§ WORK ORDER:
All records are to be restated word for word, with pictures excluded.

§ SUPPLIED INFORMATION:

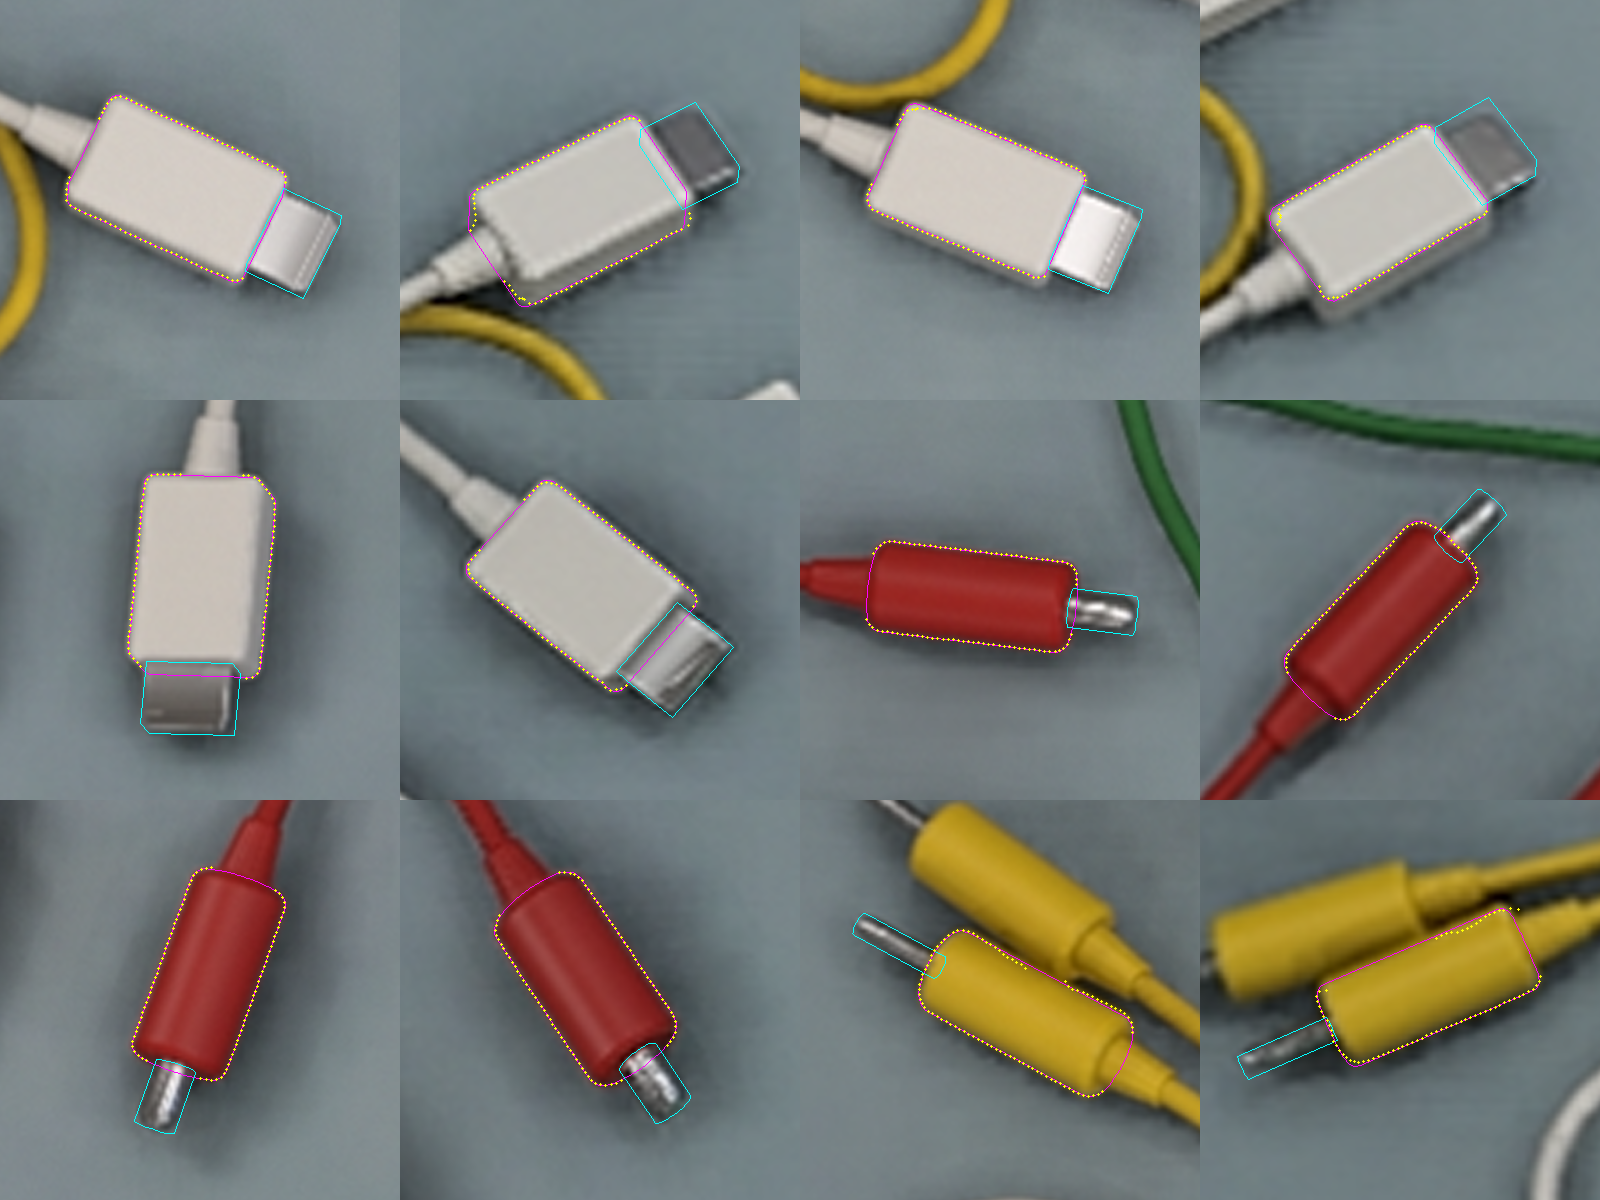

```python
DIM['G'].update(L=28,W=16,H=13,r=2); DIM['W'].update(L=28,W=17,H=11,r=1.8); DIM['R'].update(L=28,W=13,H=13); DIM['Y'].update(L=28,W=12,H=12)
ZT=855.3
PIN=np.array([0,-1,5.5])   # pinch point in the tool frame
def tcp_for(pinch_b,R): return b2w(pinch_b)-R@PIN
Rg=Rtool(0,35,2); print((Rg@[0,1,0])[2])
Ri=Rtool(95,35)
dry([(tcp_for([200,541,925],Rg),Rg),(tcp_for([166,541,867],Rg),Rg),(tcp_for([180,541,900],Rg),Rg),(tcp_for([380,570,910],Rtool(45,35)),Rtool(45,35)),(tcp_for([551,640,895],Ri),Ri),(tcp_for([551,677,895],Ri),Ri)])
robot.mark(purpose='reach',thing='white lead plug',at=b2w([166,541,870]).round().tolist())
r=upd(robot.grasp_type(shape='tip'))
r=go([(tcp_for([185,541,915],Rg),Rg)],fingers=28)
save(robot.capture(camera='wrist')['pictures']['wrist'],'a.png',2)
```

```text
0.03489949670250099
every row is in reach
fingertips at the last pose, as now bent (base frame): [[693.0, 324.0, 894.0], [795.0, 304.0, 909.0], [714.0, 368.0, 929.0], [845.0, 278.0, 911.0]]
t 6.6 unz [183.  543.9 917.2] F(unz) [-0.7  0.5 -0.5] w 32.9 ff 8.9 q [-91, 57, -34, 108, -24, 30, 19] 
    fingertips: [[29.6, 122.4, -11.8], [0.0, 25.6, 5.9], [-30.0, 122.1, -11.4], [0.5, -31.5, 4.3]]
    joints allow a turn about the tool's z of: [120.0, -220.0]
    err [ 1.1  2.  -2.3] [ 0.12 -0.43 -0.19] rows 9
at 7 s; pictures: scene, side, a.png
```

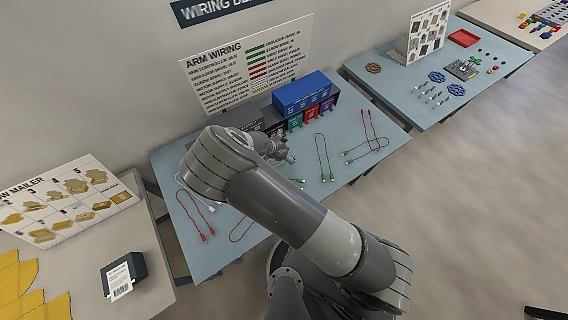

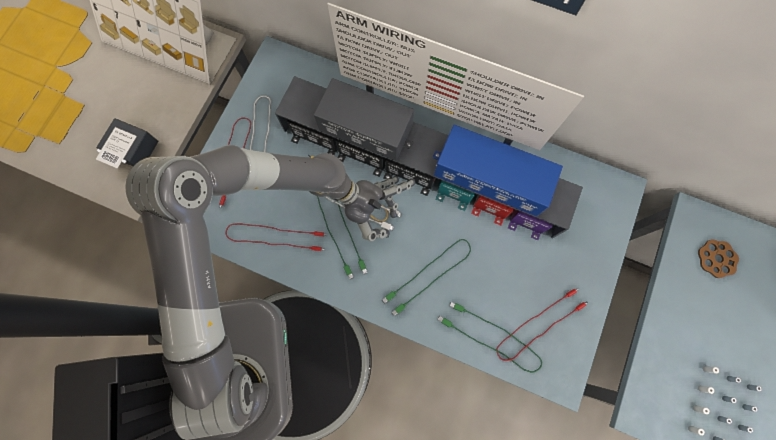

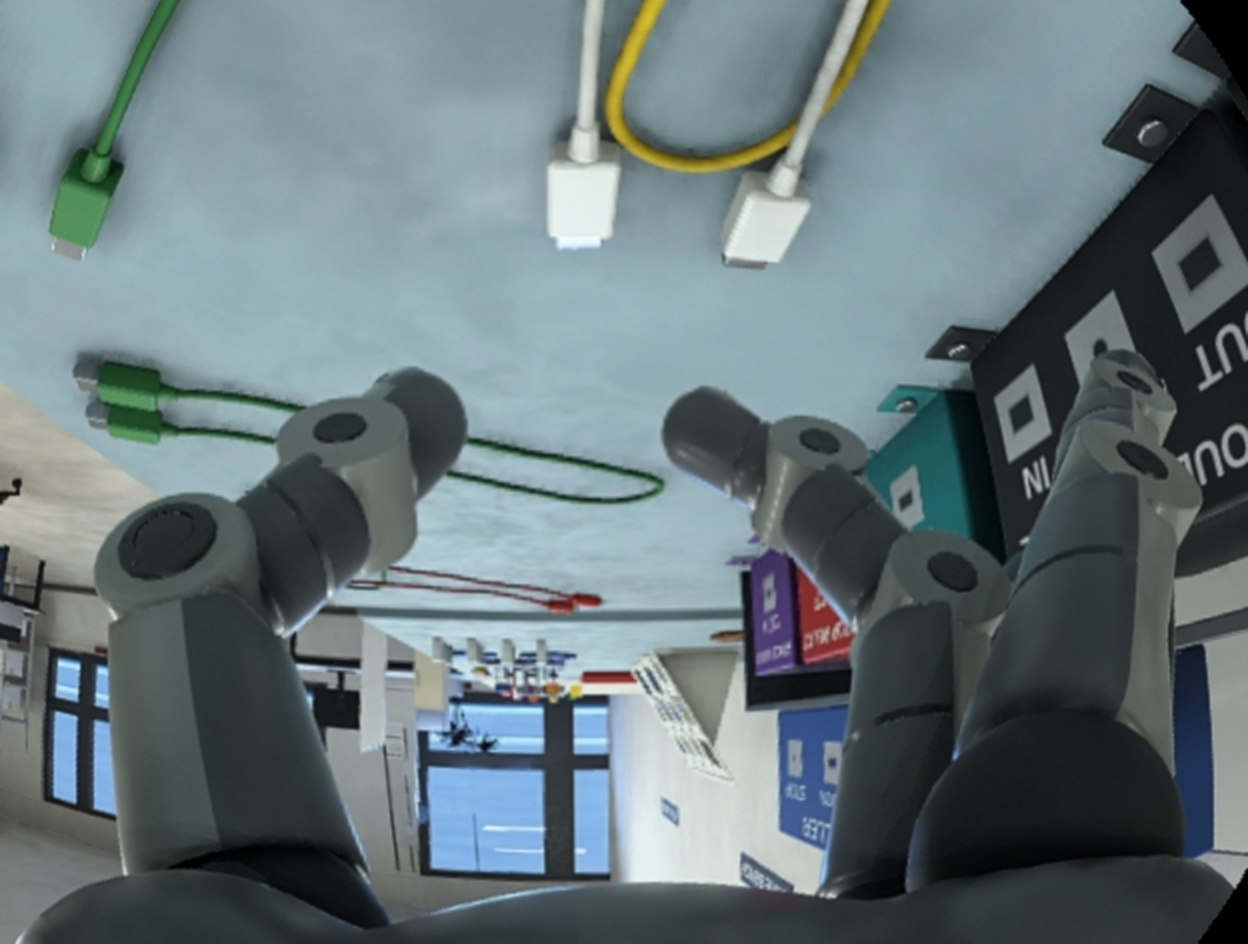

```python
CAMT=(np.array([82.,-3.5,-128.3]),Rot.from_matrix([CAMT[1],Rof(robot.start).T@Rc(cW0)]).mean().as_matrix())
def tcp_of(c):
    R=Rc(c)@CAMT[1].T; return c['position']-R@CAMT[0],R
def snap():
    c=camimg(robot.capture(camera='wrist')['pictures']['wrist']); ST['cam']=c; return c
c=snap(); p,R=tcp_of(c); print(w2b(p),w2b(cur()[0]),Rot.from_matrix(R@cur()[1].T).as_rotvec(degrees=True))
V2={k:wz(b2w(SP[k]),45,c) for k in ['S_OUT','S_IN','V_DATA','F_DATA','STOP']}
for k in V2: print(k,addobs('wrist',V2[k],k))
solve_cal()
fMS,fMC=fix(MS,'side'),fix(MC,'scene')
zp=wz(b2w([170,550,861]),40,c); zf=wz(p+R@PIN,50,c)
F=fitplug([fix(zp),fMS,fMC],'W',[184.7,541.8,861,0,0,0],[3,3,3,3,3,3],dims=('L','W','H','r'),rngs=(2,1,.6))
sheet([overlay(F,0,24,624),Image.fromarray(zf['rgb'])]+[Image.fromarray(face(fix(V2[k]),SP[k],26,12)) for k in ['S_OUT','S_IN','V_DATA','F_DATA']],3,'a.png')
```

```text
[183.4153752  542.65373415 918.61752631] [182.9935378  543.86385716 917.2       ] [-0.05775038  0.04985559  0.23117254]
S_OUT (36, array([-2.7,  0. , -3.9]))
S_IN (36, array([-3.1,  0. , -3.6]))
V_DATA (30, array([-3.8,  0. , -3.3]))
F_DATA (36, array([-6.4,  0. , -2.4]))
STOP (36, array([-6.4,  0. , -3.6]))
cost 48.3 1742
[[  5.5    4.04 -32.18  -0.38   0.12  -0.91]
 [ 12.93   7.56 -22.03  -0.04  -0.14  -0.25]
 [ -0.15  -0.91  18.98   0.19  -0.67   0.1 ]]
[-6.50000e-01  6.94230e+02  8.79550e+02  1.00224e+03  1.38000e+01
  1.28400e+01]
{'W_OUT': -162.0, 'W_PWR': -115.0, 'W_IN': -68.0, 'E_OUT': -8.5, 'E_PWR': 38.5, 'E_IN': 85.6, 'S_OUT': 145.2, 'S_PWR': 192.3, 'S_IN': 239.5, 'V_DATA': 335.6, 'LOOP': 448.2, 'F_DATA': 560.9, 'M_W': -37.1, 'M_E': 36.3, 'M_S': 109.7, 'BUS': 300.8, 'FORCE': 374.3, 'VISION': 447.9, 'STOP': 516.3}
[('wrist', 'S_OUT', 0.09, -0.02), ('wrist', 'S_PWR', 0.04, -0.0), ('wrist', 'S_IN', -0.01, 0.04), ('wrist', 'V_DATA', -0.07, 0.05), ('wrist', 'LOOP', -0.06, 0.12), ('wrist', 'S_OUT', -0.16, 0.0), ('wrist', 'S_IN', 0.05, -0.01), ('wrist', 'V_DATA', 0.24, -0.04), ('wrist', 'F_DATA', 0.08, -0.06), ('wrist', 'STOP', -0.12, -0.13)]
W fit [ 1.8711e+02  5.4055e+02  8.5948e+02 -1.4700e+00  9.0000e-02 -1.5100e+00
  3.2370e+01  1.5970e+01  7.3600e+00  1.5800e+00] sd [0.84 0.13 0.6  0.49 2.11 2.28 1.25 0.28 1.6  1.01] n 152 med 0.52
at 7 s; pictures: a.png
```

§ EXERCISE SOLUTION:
```python
DIM['G'].update(L=28,W=16,H=13,r=2); DIM['W'].update(L=28,W=17,H=11,r=1.8); DIM['R'].update(L=28,W=13,H=13); DIM['Y'].update(L=28,W=12,H=12)
ZT=855.3
PIN=np.array([0,-1,5.5])   # pinch point in the tool frame
def tcp_for(pinch_b,R): return b2w(pinch_b)-R@PIN
Rg=Rtool(0,35,2); print((Rg@[0,1,0])[2])
Ri=Rtool(95,35)
dry([(tcp_for([200,541,925],Rg),Rg),(tcp_for([166,541,867],Rg),Rg),(tcp_for([180,541,900],Rg),Rg),(tcp_for([380,570,910],Rtool(45,35)),Rtool(45,35)),(tcp_for([551,640,895],Ri),Ri),(tcp_for([551,677,895],Ri),Ri)])
robot.mark(purpose='reach',thing='white lead plug',at=b2w([166,541,870]).round().tolist())
r=upd(robot.grasp_type(shape='tip'))
r=go([(tcp_for([185,541,915],Rg),Rg)],fingers=28)
save(robot.capture(camera='wrist')['pictures']['wrist'],'a.png',2)
```

```text
0.03489949670250099
every row is in reach
fingertips at the last pose, as now bent (base frame): [[693.0, 324.0, 894.0], [795.0, 304.0, 909.0], [714.0, 368.0, 929.0], [845.0, 278.0, 911.0]]
t 6.6 unz [183.  543.9 917.2] F(unz) [-0.7  0.5 -0.5] w 32.9 ff 8.9 q [-91, 57, -34, 108, -24, 30, 19] 
    fingertips: [[29.6, 122.4, -11.8], [0.0, 25.6, 5.9], [-30.0, 122.1, -11.4], [0.5, -31.5, 4.3]]
    joints allow a turn about the tool's z of: [120.0, -220.0]
    err [ 1.1  2.  -2.3] [ 0.12 -0.43 -0.19] rows 9
at 7 s; pictures: scene, side, a.png
```




```python
CAMT=(np.array([82.,-3.5,-128.3]),Rot.from_matrix([CAMT[1],Rof(robot.start).T@Rc(cW0)]).mean().as_matrix())
def tcp_of(c):
    R=Rc(c)@CAMT[1].T; return c['position']-R@CAMT[0],R
def snap():
    c=camimg(robot.capture(camera='wrist')['pictures']['wrist']); ST['cam']=c; return c
c=snap(); p,R=tcp_of(c); print(w2b(p),w2b(cur()[0]),Rot.from_matrix(R@cur()[1].T).as_rotvec(degrees=True))
V2={k:wz(b2w(SP[k]),45,c) for k in ['S_OUT','S_IN','V_DATA','F_DATA','STOP']}
for k in V2: print(k,addobs('wrist',V2[k],k))
solve_cal()
fMS,fMC=fix(MS,'side'),fix(MC,'scene')
zp=wz(b2w([170,550,861]),40,c); zf=wz(p+R@PIN,50,c)
F=fitplug([fix(zp),fMS,fMC],'W',[184.7,541.8,861,0,0,0],[3,3,3,3,3,3],dims=('L','W','H','r'),rngs=(2,1,.6))
sheet([overlay(F,0,24,624),Image.fromarray(zf['rgb'])]+[Image.fromarray(face(fix(V2[k]),SP[k],26,12)) for k in ['S_OUT','S_IN','V_DATA','F_DATA']],3,'a.png')
```

```text
[183.4153752  542.65373415 918.61752631] [182.9935378  543.86385716 917.2       ] [-0.05775038  0.04985559  0.23117254]
S_OUT (36, array([-2.7,  0. , -3.9]))
S_IN (36, array([-3.1,  0. , -3.6]))
V_DATA (30, array([-3.8,  0. , -3.3]))
F_DATA (36, array([-6.4,  0. , -2.4]))
STOP (36, array([-6.4,  0. , -3.6]))
cost 48.3 1742
[[  5.5    4.04 -32.18  -0.38   0.12  -0.91]
 [ 12.93   7.56 -22.03  -0.04  -0.14  -0.25]
 [ -0.15  -0.91  18.98   0.19  -0.67   0.1 ]]
[-6.50000e-01  6.94230e+02  8.79550e+02  1.00224e+03  1.38000e+01
  1.28400e+01]
{'W_OUT': -162.0, 'W_PWR': -115.0, 'W_IN': -68.0, 'E_OUT': -8.5, 'E_PWR': 38.5, 'E_IN': 85.6, 'S_OUT': 145.2, 'S_PWR': 192.3, 'S_IN': 239.5, 'V_DATA': 335.6, 'LOOP': 448.2, 'F_DATA': 560.9, 'M_W': -37.1, 'M_E': 36.3, 'M_S': 109.7, 'BUS': 300.8, 'FORCE': 374.3, 'VISION': 447.9, 'STOP': 516.3}
[('wrist', 'S_OUT', 0.09, -0.02), ('wrist', 'S_PWR', 0.04, -0.0), ('wrist', 'S_IN', -0.01, 0.04), ('wrist', 'V_DATA', -0.07, 0.05), ('wrist', 'LOOP', -0.06, 0.12), ('wrist', 'S_OUT', -0.16, 0.0), ('wrist', 'S_IN', 0.05, -0.01), ('wrist', 'V_DATA', 0.24, -0.04), ('wrist', 'F_DATA', 0.08, -0.06), ('wrist', 'STOP', -0.12, -0.13)]
W fit [ 1.8711e+02  5.4055e+02  8.5948e+02 -1.4700e+00  9.0000e-02 -1.5100e+00
  3.2370e+01  1.5970e+01  7.3600e+00  1.5800e+00] sd [0.84 0.13 0.6  0.49 2.11 2.28 1.25 0.28 1.6  1.01] n 152 med 0.52
at 7 s; pictures: a.png
```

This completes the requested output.